Telles seront les ultimes paroles de Sarchiapone, alors que de ses immenses yeux de bufflon, goutte une larme perlée...
C'est son parcours que nous suivons (à travers son regard le plus souvent et à l'écoute de sa voix off) dans ce film/conte où le merveilleux côtoie le tragique, où l'apparente fiction voile les arcanes du réel ou les révèle dans leur âpreté, où se télescopent paysages de la Campanie et images en sépia de foules, scènes de déprédations et fresques de style étrusque. Une image récurrente celle de l'antre telle une matrice inviolée, un plan récurrent lui aussi celui de l'arbre dénudé, l'arbre de la Mort, le jeu d'oppositions entre le pragmatisme des bergers paysans (un buffle mâle coûte plus cher qu'une femelle, alors inutile de l'engraisser mangeons-le) et le rêve de Tommaso ou de Polichinelle, tout cela invite à une lecture plurielle (égalité entre les espèces, histoire d'un pays dévoré honteusement par les prédateurs, un pays perdu comme le signalerait le titre emprunté à Nabucco)
Dès la première séquence la tonalité est donnée; la caméra (en fait l'oeil du bufflon) virevolte dans un engrenage bleu aux bruits effrayants, c'est l'antichambre de la mort!
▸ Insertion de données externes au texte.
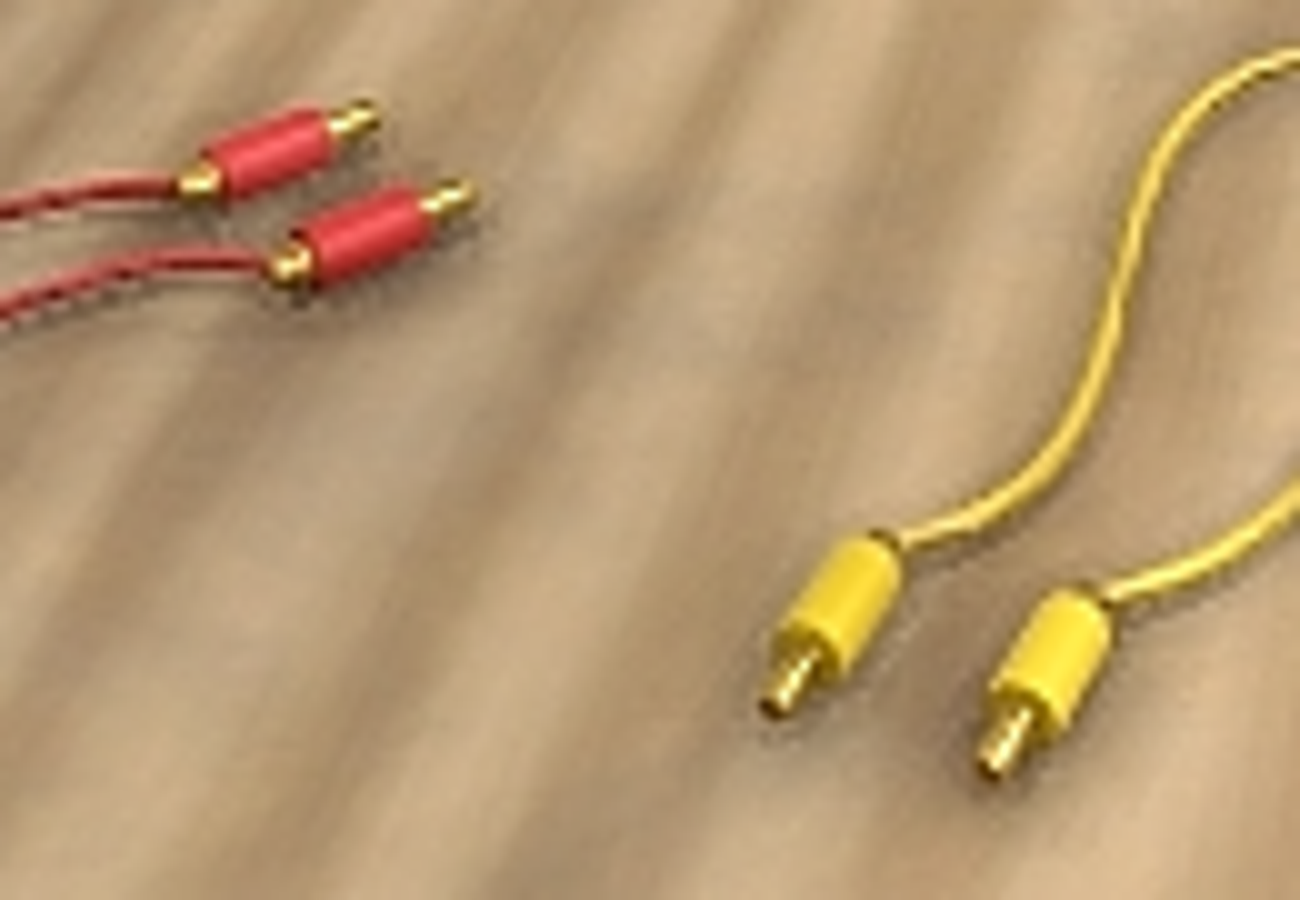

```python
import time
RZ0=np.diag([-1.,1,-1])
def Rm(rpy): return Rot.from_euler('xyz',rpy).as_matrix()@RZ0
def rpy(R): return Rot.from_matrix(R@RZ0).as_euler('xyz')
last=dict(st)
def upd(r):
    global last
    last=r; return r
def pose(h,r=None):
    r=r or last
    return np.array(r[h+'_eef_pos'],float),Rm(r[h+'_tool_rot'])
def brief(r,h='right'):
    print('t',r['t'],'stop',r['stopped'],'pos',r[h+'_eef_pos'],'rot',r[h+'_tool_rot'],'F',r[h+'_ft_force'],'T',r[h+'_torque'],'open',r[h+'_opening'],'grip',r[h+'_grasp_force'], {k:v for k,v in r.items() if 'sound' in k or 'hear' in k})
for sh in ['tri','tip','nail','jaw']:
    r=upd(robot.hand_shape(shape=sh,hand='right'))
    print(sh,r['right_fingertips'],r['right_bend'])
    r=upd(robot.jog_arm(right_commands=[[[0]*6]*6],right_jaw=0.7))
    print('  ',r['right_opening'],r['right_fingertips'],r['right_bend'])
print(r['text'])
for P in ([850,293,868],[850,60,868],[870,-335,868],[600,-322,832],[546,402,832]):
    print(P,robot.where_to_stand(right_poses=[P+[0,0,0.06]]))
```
D'abord recueilli par le berger Tommaso Cestrone, l'ange gardien du palais Reggia di Carditello (Campanie) devenu une gigantesque poubelle et qui seul (sans aide financière) a entrepris de débarrasser tous les détritus, de lutter contre les assauts de la Camorra. À la mort de ce "héros local", Sarchiapone est confié à Polichinelle ("émergeant des profondeurs du Vésuve"); c'est un personnage masqué -comme dans la commedia dell'arte- il est l'intermédiaire entre vivants et morts. En compagnie de ce duo (cf l'affiche), nous quittons la Campanie pour Tuscia (à l'ombre de la figure tutélaire de Tommaso)
Masqué, Polichinelle parlait avec l'animal. Démasqué, il perdra le contact car ce dernier ne le reconnaît plus..
Mais un conte ne doit-il pas aussi "dire la vérité toute nue" ???